With multiple patents in place, they are well positioned to be a dominant player in mobile and financial transactions currently in embryonic stages but that are heading towards mainstream usage with increasing adaptation of smart mobile computing devices worldwide. MITK closed on Friday at $8.83 - up $.75 or 9.28%.
Samson Oil & Gas Limited (NYSEMKT:SSN) is engaged in the exploration and development of oil and natural gas properties in the United States. Samson owns a working interest in each of its three material producing properties, through which we have entered into operating agreements with third parties under which the oil and gas are produced and sold. The Company’s growth strategy is focused on oil production in the Niobrara and Bakken formations in the USA.
Since 1972, the S&P 500 Oil sector posted the strongest results during the presidential election year, gaining an average of 15.6%. Oil remains volatile and could spike as a result of geopolitical factors, such as tensions with Iran or Nigeria, supply disruptions, etc. SSN closed on Friday at $2.25 - up $.042 or 1.9%.
TechPrecision Corp (OTCQB:TPCS) is an industry leading manufacturer of precision, large-scale fabricated and machined metal components and systems with customers in the alternative energy, clean tech, medical, nuclear, defense, aerospace and other commercial industries. The company has been ramping up its growth trajectory recently as a result of the appointment of its new CEO, James Molinaro, who has brought to the company a new aggressive business development approach. In the 18 months following his appointment, the company has increased its roster of Tier-1 customers ($500+ million in sales) from one to five.

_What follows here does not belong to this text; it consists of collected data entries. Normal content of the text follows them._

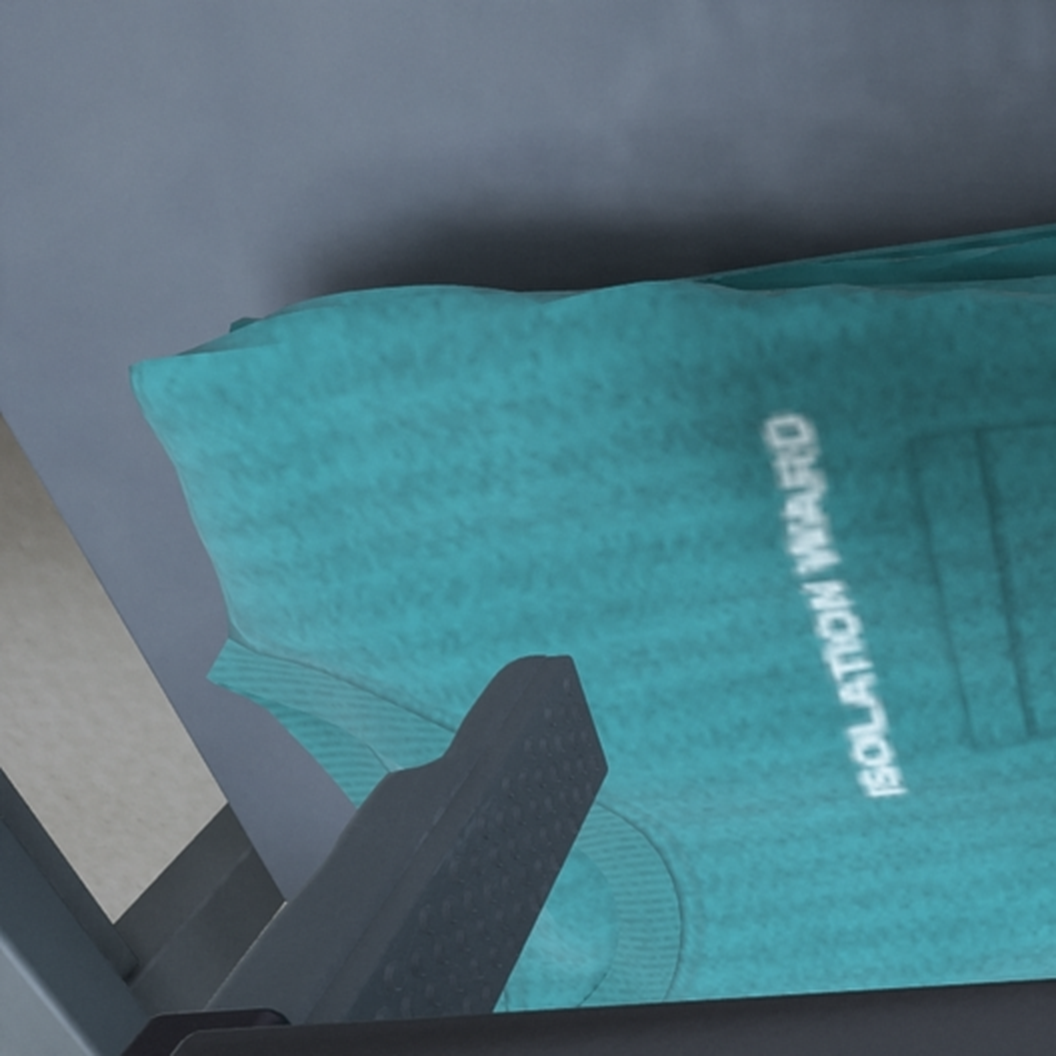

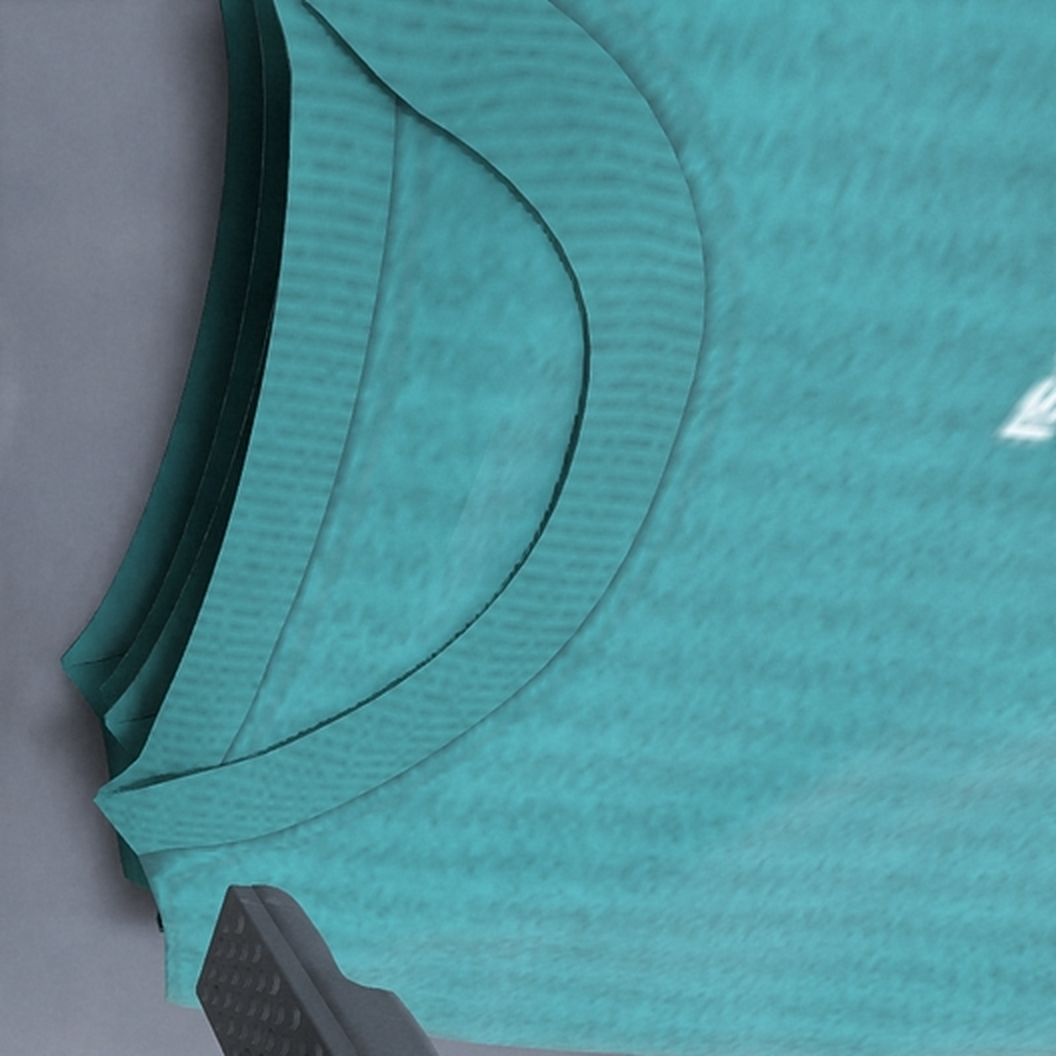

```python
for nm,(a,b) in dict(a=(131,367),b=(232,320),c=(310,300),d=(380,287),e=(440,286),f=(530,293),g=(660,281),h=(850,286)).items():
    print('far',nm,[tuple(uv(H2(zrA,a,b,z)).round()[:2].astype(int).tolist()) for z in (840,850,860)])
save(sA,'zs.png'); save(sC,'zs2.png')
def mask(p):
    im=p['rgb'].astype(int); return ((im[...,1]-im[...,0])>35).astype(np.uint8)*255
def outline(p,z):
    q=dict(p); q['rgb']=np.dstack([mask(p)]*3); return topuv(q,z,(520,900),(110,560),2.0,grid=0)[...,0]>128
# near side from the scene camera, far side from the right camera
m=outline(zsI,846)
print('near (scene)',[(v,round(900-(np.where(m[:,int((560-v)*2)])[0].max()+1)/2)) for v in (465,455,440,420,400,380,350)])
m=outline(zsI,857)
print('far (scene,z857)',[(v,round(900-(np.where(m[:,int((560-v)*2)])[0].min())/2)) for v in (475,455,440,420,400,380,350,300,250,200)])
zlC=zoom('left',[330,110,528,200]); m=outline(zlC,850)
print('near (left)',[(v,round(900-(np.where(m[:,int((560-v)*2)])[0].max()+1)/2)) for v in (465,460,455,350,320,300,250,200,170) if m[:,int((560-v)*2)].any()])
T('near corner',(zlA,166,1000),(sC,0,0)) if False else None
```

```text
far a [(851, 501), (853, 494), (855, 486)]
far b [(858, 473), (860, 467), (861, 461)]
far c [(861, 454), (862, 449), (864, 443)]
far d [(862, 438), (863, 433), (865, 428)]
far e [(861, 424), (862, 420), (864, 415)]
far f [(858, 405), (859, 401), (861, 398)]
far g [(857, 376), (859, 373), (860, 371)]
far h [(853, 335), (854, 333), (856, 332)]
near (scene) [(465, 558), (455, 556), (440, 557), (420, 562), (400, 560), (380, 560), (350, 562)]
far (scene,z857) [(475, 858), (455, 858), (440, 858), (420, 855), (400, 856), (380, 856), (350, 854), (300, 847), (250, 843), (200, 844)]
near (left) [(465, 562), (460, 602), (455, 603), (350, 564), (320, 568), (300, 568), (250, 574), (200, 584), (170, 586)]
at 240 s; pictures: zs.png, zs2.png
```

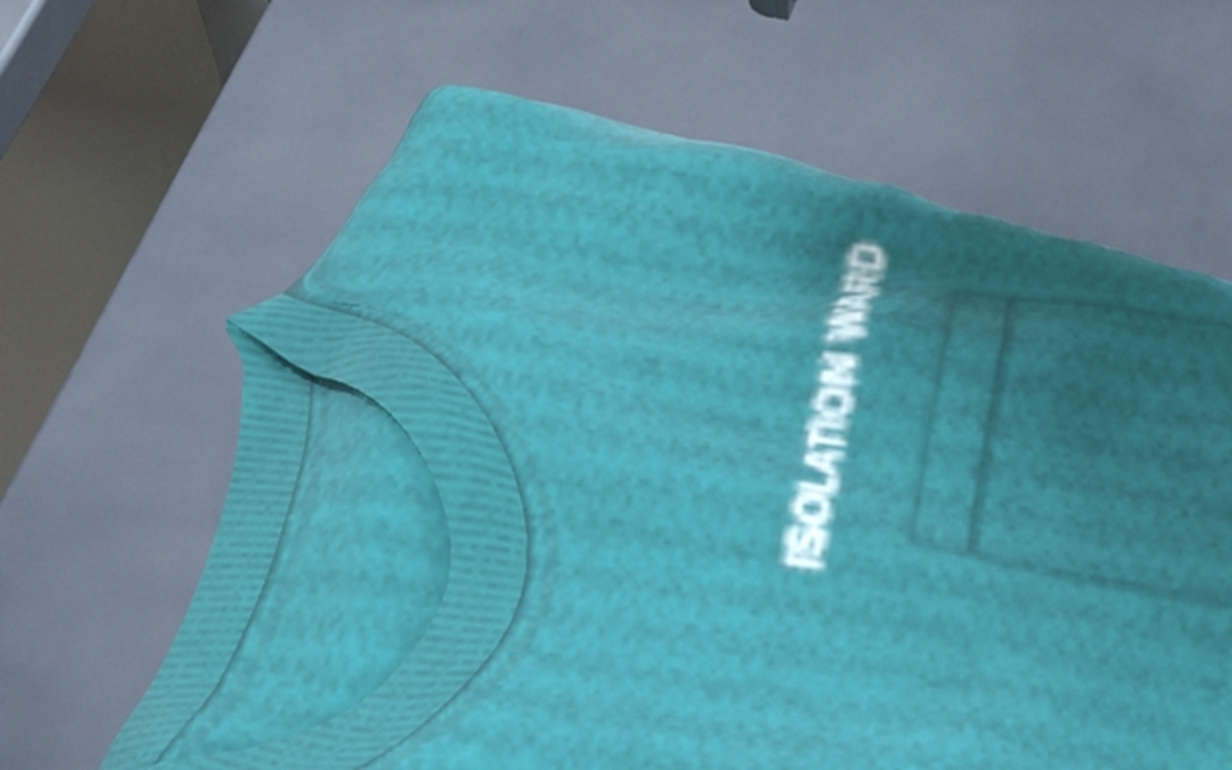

In addition, the company has expanded production capacity to exploit the worldwide demand for large-scale precision components. The company recently updated their revenue guidance of between $56-79 million in revenue for fiscal year 2013 (starts April 1, 2012) and earnings of $.27 versus an estimate of $43 million for fiscal year 2012 and $.16 in earnings. Singular Research and Wunderlich Securities both maintain buys on TPCS, with 12-month price targets of $4 per share. TPCS closed on Friday at $1.05 - up $.03 or 2.94%.